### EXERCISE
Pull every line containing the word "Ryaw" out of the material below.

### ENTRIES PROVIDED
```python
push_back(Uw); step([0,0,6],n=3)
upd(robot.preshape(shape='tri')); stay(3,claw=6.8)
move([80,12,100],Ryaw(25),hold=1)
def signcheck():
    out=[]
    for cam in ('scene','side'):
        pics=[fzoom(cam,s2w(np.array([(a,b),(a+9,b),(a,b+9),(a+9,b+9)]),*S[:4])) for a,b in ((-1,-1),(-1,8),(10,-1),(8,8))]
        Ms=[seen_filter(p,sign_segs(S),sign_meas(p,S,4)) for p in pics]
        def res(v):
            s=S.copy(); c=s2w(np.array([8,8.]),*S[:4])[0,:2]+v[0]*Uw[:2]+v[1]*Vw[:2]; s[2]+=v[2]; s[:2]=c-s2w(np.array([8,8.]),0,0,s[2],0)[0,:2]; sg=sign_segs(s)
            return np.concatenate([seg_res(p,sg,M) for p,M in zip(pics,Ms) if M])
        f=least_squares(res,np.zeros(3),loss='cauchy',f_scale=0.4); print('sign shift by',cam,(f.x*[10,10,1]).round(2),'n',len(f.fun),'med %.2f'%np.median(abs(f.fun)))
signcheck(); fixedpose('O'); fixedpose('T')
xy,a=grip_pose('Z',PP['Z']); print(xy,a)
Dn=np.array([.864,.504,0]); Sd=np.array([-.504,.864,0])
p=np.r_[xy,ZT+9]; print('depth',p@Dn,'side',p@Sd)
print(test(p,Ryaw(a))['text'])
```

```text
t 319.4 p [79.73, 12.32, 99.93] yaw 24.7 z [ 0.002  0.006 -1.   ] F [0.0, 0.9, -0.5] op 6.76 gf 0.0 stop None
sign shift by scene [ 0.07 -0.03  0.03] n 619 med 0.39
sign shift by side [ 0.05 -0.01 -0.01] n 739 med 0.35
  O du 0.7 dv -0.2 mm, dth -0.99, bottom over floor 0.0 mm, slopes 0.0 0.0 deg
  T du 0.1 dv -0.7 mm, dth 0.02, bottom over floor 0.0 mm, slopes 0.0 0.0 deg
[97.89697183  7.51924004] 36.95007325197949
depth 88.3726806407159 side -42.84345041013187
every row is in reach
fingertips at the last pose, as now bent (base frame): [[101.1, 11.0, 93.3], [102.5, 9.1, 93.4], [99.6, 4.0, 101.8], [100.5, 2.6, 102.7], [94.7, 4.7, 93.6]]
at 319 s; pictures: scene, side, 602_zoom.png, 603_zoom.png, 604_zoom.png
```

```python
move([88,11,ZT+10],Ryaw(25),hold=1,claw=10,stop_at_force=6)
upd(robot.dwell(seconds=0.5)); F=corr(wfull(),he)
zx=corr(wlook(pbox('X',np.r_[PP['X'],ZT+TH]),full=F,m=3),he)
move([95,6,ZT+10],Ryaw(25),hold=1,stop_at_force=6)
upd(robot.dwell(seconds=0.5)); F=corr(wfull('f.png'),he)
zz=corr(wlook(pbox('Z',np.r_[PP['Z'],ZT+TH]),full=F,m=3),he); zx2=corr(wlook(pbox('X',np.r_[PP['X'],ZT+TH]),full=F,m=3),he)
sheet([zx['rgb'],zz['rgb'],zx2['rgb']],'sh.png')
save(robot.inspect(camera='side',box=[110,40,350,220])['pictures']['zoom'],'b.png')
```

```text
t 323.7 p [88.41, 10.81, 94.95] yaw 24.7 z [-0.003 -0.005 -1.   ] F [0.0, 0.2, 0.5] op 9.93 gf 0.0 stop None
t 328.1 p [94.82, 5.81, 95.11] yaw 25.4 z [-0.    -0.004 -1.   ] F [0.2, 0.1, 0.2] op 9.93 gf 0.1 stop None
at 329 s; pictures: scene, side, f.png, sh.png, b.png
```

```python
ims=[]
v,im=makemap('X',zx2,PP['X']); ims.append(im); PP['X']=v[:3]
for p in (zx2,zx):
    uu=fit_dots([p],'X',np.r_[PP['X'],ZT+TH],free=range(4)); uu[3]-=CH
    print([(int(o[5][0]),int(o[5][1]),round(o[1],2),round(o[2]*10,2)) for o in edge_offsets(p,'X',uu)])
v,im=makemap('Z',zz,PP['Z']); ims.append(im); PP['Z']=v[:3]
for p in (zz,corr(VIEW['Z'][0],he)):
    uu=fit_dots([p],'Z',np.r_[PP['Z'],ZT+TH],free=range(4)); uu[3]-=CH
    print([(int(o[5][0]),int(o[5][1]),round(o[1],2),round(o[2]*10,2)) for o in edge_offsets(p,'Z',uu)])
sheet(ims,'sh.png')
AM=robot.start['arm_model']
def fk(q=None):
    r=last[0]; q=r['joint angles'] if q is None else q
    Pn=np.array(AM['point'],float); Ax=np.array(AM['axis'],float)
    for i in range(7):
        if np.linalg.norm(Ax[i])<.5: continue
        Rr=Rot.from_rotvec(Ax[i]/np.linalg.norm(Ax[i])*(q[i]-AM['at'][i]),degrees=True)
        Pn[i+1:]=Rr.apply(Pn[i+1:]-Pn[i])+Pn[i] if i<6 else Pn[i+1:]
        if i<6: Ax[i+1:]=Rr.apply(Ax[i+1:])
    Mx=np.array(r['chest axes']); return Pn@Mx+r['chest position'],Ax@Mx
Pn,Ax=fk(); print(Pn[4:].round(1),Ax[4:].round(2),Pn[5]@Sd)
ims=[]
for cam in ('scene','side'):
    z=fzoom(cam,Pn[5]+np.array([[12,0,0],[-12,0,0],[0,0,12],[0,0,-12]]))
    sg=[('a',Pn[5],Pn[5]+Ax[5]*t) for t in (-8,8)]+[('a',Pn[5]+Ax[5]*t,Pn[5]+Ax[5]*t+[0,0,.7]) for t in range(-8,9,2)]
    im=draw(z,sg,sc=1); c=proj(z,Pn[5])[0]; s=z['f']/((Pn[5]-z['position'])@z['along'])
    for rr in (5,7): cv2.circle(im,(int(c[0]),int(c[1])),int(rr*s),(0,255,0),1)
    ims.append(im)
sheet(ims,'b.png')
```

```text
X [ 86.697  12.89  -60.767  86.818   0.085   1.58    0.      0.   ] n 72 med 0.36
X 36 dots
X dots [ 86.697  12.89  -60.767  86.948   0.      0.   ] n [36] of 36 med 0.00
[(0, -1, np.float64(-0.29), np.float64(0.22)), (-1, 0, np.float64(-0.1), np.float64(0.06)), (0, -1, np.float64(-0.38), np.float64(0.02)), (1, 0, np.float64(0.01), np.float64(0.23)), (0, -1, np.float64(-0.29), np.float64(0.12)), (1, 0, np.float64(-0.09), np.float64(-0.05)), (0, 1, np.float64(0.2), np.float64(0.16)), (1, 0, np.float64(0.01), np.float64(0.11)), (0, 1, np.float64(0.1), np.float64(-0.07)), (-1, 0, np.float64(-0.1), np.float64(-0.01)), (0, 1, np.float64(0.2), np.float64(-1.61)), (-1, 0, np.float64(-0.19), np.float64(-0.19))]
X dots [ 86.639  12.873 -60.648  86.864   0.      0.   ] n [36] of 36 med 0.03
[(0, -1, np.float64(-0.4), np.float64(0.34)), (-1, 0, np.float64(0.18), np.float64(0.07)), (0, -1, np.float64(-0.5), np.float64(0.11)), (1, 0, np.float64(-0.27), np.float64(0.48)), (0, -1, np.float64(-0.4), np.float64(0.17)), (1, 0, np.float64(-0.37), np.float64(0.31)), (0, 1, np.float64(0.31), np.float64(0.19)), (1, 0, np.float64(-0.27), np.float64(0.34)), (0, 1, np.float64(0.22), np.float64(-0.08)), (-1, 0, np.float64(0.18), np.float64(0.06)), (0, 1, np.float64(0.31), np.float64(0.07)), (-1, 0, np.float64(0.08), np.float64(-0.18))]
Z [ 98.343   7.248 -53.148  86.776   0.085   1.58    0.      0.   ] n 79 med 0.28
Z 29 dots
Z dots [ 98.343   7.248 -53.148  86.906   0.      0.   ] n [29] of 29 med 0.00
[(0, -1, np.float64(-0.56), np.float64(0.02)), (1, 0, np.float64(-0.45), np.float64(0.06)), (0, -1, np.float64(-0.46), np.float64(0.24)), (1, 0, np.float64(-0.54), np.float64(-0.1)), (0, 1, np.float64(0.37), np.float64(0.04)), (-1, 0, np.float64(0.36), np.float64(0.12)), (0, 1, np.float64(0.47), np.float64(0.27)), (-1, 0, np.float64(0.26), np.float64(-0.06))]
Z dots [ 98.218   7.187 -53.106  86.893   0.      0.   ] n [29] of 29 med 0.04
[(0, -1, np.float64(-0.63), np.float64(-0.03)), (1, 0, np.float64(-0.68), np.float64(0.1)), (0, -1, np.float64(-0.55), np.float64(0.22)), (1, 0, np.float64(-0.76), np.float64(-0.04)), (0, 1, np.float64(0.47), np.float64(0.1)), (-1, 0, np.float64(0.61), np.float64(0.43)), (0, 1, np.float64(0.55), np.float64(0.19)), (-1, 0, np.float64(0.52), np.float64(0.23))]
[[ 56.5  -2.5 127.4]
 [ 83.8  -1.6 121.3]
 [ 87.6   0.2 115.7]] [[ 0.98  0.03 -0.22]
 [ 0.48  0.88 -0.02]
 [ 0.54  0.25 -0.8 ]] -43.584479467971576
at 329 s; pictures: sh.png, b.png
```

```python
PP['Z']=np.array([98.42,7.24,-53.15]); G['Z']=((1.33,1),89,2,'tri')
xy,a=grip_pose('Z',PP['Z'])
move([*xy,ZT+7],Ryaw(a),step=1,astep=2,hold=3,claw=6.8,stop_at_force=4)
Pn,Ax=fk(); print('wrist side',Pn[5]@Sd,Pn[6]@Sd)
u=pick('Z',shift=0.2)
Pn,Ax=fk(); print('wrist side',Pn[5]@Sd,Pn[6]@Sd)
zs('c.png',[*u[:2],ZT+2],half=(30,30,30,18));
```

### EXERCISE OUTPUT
move([80,12,100],Ryaw(25),hold=1)
print(test(p,Ryaw(a))['text'])
move([88,11,ZT+10],Ryaw(25),hold=1,claw=10,stop_at_force=6)
move([95,6,ZT+10],Ryaw(25),hold=1,stop_at_force=6)
move([*xy,ZT+7],Ryaw(a),step=1,astep=2,hold=3,claw=6.8,stop_at_force=4)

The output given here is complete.